Maior controle dos bancos nos EUA
Dois anos depois do estouro da maior bolha financeira desde os anos 30, o governo dos Estados Unidos apresenta um plano para disciplinar o mercado, tornar os bancos menos propensos a aventuras e aumentar a segurança do consumidor e do depositante e, por extensão, de toda a economia. Neste caso, “toda a economia” tem o sentido mais amplo: hoje, o mundo inteiro paga o preço dos atos irresponsáveis cometidos em primeiro lugar nas instituições americanas. Esses atos foram facilitados por uma legislação permissiva, pela omissão das autoridades e também por erros na condução da política monetária. As inovações propostas pelo presidente Barack Obama são portanto bem-vindas, apesar do atraso. Não se poderia esperar de seu antecessor, o presidente George W. Bush, um esforço maior para disciplinar o setor financeiro.
Parte dos congressistas resistirá ao plano elaborado pelo Executivo, por julgá-lo intervencionista em excesso e nocivo ao funcionamento do livre mercado. Dirigentes do setor financeiro tentarão, provavelmente, impedir a adoção de regras mais severas de controle de seus negócios.
Grandes bancos ajudados pelo governo estão conseguindo com surpreendente rapidez o capital necessário para normalizar suas operações. Nove instituições de grande peso – entre estas o JP Morgan Chase, o Morgan Stanley e o Goldman Sachs – anunciaram na quarta-feira o reembolso de US$ 66,25 bilhões de ajuda fornecidos pelo Tesouro. Aceitarão a tutela, se forem capazes de sustentar-se, a partir de agora, sem depender do governo?
Ao apresentar o plano, o presidente Obama procurou antecipar-se às acusações de intervencionismo. O sistema, segundo ele, funcionava sobre areia movediça. A regulação proposta não deverá limitar, segundo ele, a criatividade e a inovação.
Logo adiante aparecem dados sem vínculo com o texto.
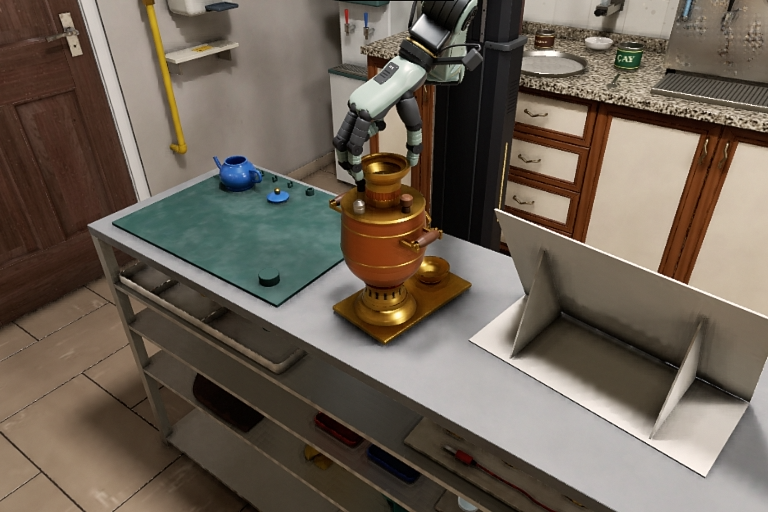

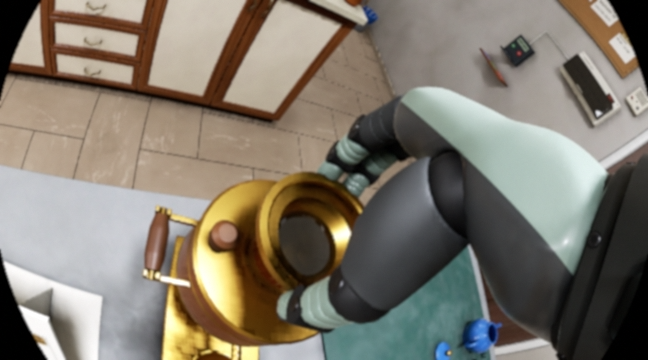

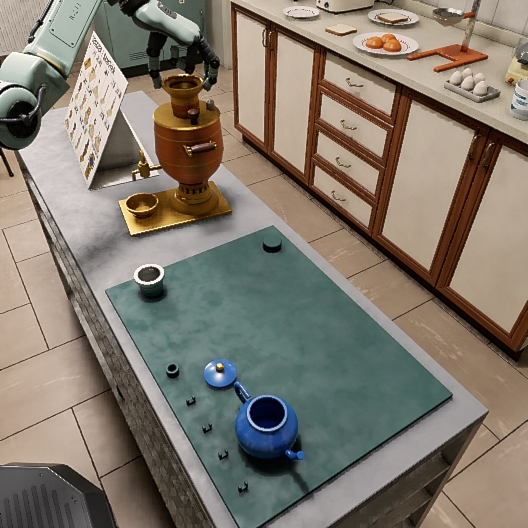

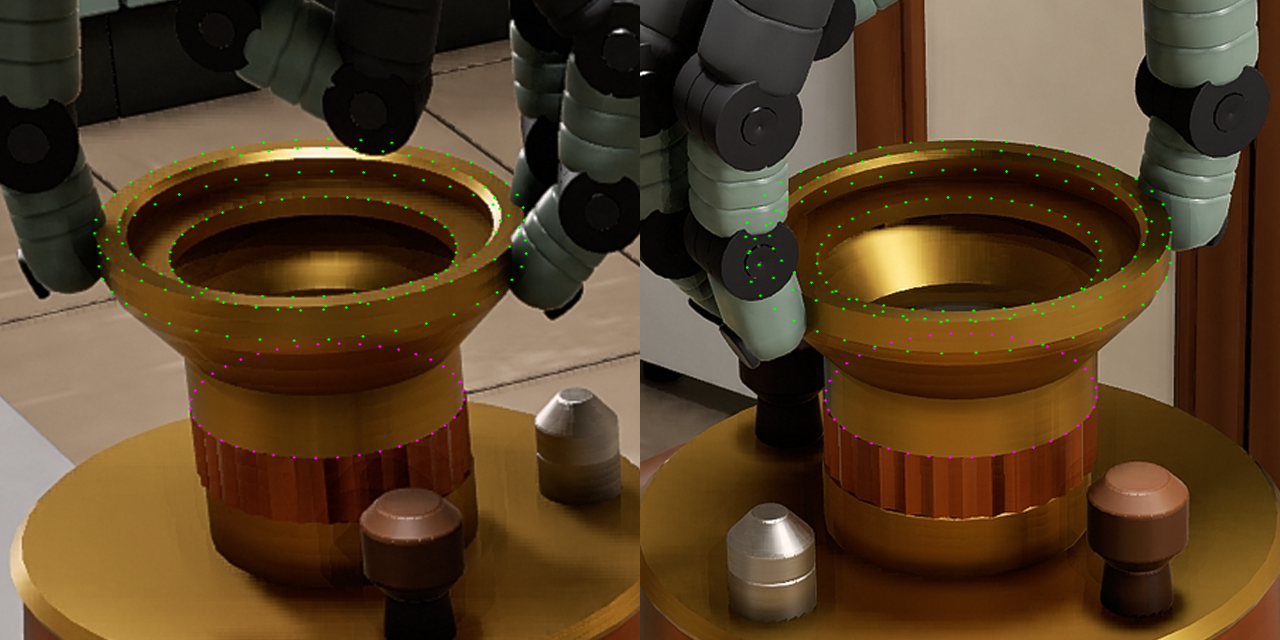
Deverá apenas favorecer a robustez do mercado e a transparência de suas operações, facilitando ao consumidor o entendimento dos negócios oferecidos.
Ao mencionar os objetivos de transparência e de segurança para o aplicador, Obama tocou num dos pontos mais defeituosos do sistema: a bolha foi criada por uma sequência de operações obscuras, montadas à margem dos controles contábeis dos próprios bancos e ininteligíveis para a maioria das pessoas.
Na essência, não há muita originalidade nas mudanças propostas pelo presidente dos EUA. O plano inclui, em primeiro lugar, um novo esquema institucional de supervisão e controle, com a criação de dois organismos ligados ao Executivo e a ampliação dos poderes do Federal Reserve (Fed, o banco central americano). O Fed ganhará autoridade sobre todas as instituições – bancárias e não bancárias – importantes para a estabilidade do sistema. Antes, o Fed tinha poderes para controlar os bancos em sentido estrito (isto é, os bancos comerciais). Não supervisionava outras entidades, como bancos de investimento, onde foi gerada a maior parte das operações mais desastrosas. No Brasil, todo o sistema está sujeito a controle federal há muitos anos e a supervisão realizada pelo Banco Central já era muito mais ampla que a exercida tradicionalmente pelo Fed.
Também estão previstas no plano exigências maiores de capital e de liquidez para instituições de todos os tipos. Os bancos terão menor liberdade para conceder empréstimos, porque serão forçados, se as mudanças forem aprovadas, a manter uma proporção mais reduzida entre as aplicações e o capital. No jargão técnico, serão obrigados a reduzir sua alavancagem.
Limitações desse tipo são observadas há anos no Brasil. São estranhas ao sistema bancário americano porque os Estados Unidos se atrasaram na adoção das chamadas normas de Basileia, recomendadas pelo Banco de Compensações Internacionais (Bank for International Settlements, BIS). Parece brincadeira o presidente Obama ter pedido ao Comitê de Basileia sobre Supervisão Bancária regras mais severas para aplicação internacional.
Uma das boas inovações do plano é a proposta de regras para as agências de classificação de risco, em geral ineficientes na prevenção de crises. Um dos objetivos é limitar conflitos de interesse, observados, por exemplo, quando as agências prestam serviços aos clientes sujeitos a avaliação.
O detalhamento do plano será complicado e a tramitação no Congresso poderá ser politicamente difícil. Mas o passo inicial é altamente positivo.